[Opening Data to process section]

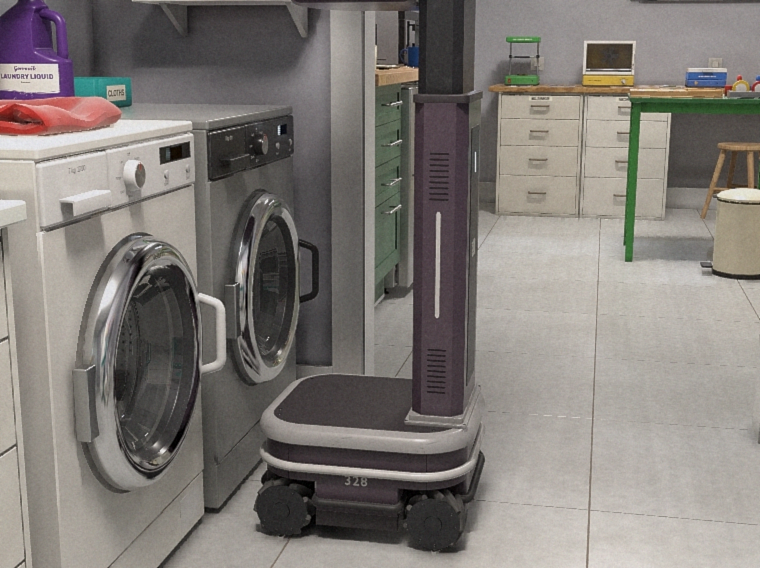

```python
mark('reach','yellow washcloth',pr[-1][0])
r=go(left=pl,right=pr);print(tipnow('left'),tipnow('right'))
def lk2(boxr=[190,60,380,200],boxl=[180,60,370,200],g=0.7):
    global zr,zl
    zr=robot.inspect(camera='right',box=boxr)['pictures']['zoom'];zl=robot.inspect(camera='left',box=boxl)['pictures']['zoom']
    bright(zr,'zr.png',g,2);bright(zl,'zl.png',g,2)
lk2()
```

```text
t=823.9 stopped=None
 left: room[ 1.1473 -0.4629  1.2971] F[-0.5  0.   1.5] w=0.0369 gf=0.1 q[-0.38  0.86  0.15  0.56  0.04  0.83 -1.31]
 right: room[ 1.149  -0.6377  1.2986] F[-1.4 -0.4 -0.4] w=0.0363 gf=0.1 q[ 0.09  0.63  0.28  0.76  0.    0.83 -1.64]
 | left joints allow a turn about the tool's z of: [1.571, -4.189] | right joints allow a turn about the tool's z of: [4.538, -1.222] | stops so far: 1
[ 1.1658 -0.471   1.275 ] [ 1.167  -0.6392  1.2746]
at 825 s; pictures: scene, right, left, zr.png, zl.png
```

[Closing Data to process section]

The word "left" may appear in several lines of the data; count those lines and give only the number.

5